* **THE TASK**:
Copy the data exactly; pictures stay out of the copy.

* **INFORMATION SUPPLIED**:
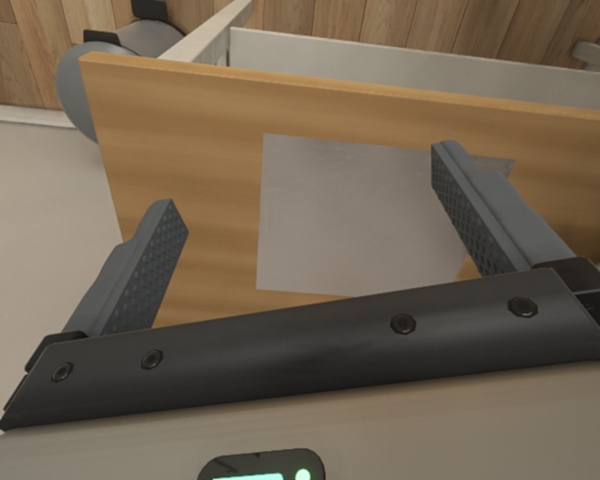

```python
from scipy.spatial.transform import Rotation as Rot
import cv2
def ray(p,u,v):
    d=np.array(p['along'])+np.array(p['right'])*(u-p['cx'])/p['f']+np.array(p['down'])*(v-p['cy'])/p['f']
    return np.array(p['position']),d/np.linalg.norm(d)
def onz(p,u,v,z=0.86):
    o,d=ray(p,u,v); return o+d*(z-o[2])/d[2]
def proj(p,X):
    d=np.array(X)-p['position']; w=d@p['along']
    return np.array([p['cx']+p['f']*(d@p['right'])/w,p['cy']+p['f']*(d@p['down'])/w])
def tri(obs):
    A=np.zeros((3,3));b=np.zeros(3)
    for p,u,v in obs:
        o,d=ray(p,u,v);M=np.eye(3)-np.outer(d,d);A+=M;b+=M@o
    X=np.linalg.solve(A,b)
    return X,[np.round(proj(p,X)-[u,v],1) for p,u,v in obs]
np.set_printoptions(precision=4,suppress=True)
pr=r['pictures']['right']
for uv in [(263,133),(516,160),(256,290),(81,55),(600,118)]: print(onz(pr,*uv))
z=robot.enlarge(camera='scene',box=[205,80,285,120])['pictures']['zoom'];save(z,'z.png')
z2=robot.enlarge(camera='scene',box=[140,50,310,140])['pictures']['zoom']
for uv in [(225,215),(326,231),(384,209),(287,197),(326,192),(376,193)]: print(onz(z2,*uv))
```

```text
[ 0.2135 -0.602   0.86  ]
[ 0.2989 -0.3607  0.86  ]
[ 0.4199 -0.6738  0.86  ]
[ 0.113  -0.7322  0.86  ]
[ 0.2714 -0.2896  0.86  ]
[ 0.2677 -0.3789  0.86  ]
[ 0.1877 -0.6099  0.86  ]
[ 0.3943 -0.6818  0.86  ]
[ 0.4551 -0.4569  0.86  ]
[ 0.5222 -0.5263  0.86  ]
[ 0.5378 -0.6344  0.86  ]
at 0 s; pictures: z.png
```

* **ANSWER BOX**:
```python
from scipy.spatial.transform import Rotation as Rot
import cv2
def ray(p,u,v):
    d=np.array(p['along'])+np.array(p['right'])*(u-p['cx'])/p['f']+np.array(p['down'])*(v-p['cy'])/p['f']
    return np.array(p['position']),d/np.linalg.norm(d)
def onz(p,u,v,z=0.86):
    o,d=ray(p,u,v); return o+d*(z-o[2])/d[2]
def proj(p,X):
    d=np.array(X)-p['position']; w=d@p['along']
    return np.array([p['cx']+p['f']*(d@p['right'])/w,p['cy']+p['f']*(d@p['down'])/w])
def tri(obs):
    A=np.zeros((3,3));b=np.zeros(3)
    for p,u,v in obs:
        o,d=ray(p,u,v);M=np.eye(3)-np.outer(d,d);A+=M;b+=M@o
    X=np.linalg.solve(A,b)
    return X,[np.round(proj(p,X)-[u,v],1) for p,u,v in obs]
np.set_printoptions(precision=4,suppress=True)
pr=r['pictures']['right']
for uv in [(263,133),(516,160),(256,290),(81,55),(600,118)]: print(onz(pr,*uv))
z=robot.enlarge(camera='scene',box=[205,80,285,120])['pictures']['zoom'];save(z,'z.png')
z2=robot.enlarge(camera='scene',box=[140,50,310,140])['pictures']['zoom']
for uv in [(225,215),(326,231),(384,209),(287,197),(326,192),(376,193)]: print(onz(z2,*uv))
```

```text
[ 0.2135 -0.602   0.86  ]
[ 0.2989 -0.3607  0.86  ]
[ 0.4199 -0.6738  0.86  ]
[ 0.113  -0.7322  0.86  ]
[ 0.2714 -0.2896  0.86  ]
[ 0.2677 -0.3789  0.86  ]
[ 0.1877 -0.6099  0.86  ]
[ 0.3943 -0.6818  0.86  ]
[ 0.4551 -0.4569  0.86  ]
[ 0.5222 -0.5263  0.86  ]
[ 0.5378 -0.6344  0.86  ]
at 0 s; pictures: z.png
```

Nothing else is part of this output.